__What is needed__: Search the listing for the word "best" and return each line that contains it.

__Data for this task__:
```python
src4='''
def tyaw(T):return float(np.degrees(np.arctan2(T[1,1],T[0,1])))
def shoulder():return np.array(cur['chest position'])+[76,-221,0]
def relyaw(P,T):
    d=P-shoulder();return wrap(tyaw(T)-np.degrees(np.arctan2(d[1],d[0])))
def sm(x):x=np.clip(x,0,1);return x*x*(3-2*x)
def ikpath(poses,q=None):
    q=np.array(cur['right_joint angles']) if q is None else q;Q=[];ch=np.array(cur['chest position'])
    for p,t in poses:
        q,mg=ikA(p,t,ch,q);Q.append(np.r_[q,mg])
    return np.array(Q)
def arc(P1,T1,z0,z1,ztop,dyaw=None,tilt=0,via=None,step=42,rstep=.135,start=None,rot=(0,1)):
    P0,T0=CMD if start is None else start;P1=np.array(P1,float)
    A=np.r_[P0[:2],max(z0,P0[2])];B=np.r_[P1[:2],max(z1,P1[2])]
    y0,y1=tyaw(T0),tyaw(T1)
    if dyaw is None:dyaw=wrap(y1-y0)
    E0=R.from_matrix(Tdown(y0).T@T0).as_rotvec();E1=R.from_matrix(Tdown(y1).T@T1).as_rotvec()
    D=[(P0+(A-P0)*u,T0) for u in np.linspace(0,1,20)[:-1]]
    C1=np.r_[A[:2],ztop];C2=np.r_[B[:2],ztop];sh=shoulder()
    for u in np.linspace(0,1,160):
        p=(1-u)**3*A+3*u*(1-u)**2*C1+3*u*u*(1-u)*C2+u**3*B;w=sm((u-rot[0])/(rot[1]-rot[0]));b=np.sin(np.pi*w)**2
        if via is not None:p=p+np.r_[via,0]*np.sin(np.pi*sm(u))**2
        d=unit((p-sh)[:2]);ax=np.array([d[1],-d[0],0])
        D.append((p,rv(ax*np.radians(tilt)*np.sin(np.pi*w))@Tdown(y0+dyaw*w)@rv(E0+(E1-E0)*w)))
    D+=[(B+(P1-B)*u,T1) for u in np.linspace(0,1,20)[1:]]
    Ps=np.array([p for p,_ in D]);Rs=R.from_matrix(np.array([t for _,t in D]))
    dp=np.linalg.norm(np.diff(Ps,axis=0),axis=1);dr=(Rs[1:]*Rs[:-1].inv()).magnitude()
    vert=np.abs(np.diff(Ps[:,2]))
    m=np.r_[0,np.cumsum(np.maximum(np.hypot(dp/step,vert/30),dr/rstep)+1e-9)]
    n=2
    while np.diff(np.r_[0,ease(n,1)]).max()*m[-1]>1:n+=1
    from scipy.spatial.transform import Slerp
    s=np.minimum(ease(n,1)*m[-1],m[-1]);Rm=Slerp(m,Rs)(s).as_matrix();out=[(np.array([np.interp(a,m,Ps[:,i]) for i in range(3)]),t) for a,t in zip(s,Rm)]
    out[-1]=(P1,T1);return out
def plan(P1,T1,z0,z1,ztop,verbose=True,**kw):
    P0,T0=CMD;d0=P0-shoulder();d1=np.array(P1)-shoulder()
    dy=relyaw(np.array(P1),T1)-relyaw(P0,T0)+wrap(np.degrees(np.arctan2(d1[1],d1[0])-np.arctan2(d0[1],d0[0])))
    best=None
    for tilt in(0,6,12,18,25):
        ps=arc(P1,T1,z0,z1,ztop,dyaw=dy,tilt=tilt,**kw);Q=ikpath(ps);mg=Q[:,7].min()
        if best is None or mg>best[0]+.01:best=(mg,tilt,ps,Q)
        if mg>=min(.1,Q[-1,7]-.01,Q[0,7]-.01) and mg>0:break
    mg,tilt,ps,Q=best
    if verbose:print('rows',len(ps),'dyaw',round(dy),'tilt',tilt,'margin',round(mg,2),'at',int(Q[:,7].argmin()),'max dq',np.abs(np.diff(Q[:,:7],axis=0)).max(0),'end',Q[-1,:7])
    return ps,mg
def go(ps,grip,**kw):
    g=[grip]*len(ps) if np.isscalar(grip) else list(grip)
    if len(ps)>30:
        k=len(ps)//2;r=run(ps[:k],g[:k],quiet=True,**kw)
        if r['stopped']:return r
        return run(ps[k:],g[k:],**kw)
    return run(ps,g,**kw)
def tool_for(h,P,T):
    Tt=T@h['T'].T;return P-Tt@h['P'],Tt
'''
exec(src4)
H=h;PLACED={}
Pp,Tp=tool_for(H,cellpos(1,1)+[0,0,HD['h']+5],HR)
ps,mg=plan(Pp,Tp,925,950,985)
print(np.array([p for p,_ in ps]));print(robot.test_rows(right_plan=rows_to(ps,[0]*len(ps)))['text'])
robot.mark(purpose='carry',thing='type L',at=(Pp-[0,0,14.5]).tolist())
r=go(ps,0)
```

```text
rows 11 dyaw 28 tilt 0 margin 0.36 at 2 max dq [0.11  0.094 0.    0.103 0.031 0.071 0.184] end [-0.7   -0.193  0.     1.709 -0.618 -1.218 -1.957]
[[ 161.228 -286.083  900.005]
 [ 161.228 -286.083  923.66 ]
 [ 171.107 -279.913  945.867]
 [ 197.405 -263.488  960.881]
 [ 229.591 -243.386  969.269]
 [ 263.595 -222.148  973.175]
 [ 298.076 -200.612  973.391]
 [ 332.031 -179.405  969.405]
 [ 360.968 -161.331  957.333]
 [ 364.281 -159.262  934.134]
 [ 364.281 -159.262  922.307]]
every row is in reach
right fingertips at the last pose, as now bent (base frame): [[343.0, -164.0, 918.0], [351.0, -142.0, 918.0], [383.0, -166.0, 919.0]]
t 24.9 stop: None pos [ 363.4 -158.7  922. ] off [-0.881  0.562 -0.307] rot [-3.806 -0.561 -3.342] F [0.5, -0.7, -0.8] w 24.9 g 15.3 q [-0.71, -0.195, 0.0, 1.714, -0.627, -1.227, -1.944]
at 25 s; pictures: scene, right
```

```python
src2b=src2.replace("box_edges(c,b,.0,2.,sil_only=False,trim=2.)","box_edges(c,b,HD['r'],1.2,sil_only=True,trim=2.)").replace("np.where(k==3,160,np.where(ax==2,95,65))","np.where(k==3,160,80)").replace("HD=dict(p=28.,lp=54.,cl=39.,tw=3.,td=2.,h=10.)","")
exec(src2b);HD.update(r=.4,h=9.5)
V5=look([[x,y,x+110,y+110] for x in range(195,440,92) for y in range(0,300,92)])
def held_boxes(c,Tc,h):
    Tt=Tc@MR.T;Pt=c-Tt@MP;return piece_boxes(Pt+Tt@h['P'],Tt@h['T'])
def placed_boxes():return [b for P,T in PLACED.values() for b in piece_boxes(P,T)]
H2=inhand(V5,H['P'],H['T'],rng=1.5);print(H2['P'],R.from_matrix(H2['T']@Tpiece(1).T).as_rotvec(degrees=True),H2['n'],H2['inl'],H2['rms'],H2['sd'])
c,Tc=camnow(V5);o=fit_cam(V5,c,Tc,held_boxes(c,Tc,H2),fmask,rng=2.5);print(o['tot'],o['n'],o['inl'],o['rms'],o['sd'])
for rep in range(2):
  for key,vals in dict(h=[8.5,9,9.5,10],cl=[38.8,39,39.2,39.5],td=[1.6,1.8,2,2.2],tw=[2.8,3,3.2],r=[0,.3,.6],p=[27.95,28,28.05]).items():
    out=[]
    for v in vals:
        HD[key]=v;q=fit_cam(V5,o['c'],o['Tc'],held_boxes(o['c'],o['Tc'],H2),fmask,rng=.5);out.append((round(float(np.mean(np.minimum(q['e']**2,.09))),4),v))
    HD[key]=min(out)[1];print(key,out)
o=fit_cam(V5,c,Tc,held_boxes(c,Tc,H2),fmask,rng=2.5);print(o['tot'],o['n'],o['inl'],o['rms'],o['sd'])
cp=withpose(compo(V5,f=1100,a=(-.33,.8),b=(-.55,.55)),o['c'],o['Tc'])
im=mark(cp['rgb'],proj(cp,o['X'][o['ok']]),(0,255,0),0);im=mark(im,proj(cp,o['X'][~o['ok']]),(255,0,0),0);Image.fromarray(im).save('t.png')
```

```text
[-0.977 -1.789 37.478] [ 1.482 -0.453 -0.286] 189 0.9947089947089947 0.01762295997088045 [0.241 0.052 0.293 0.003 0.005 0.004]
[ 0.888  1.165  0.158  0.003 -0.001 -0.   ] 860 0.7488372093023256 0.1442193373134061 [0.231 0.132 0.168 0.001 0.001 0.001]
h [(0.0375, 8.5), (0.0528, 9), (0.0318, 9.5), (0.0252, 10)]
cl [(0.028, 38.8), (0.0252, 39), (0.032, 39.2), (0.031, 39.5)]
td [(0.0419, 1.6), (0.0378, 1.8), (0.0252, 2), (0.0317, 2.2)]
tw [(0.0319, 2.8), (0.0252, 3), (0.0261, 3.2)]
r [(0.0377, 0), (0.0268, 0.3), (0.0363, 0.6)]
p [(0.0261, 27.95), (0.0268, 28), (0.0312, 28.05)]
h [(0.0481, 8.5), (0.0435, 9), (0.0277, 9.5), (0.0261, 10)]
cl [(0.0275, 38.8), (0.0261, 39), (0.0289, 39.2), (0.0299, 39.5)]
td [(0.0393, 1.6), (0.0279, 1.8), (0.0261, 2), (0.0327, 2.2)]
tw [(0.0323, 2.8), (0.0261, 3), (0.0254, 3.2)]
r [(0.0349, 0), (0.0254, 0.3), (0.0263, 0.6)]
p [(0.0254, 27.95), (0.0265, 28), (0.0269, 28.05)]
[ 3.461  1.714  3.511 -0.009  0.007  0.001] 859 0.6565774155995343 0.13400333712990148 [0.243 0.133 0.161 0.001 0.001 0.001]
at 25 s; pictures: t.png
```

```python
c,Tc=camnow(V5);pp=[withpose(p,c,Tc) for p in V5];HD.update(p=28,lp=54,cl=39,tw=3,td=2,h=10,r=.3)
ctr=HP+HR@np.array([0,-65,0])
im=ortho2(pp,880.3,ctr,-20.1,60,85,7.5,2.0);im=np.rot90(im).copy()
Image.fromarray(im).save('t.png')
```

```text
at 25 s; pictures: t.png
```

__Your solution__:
    best=None
        if best is None or mg>best[0]+.01:best=(mg,tilt,ps,Q)
    mg,tilt,ps,Q=best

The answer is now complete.